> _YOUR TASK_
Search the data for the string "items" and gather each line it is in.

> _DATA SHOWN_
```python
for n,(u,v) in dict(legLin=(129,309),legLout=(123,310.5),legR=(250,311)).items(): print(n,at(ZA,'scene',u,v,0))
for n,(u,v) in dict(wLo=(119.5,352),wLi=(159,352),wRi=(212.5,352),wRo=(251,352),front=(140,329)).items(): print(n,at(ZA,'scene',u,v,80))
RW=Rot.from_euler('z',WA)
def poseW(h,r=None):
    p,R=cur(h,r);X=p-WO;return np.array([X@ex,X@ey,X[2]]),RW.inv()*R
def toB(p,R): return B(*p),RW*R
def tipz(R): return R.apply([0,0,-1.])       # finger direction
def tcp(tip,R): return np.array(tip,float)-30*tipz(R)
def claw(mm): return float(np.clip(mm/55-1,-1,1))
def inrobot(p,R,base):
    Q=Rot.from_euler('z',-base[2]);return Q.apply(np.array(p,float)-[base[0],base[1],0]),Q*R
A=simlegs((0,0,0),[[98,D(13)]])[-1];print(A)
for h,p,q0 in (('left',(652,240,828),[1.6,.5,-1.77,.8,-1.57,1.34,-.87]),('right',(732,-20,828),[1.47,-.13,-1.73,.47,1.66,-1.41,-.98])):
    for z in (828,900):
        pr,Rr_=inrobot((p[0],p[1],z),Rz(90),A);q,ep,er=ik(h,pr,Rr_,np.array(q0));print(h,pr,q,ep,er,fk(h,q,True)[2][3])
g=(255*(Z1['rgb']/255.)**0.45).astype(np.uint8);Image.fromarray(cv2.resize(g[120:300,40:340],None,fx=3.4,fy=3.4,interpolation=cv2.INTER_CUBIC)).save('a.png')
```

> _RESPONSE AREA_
for n,(u,v) in dict(legLin=(129,309),legLout=(123,310.5),legR=(250,311)).items(): print(n,at(ZA,'scene',u,v,0))
for n,(u,v) in dict(wLo=(119.5,352),wLi=(159,352),wRi=(212.5,352),wRo=(251,352),front=(140,329)).items(): print(n,at(ZA,'scene',u,v,80))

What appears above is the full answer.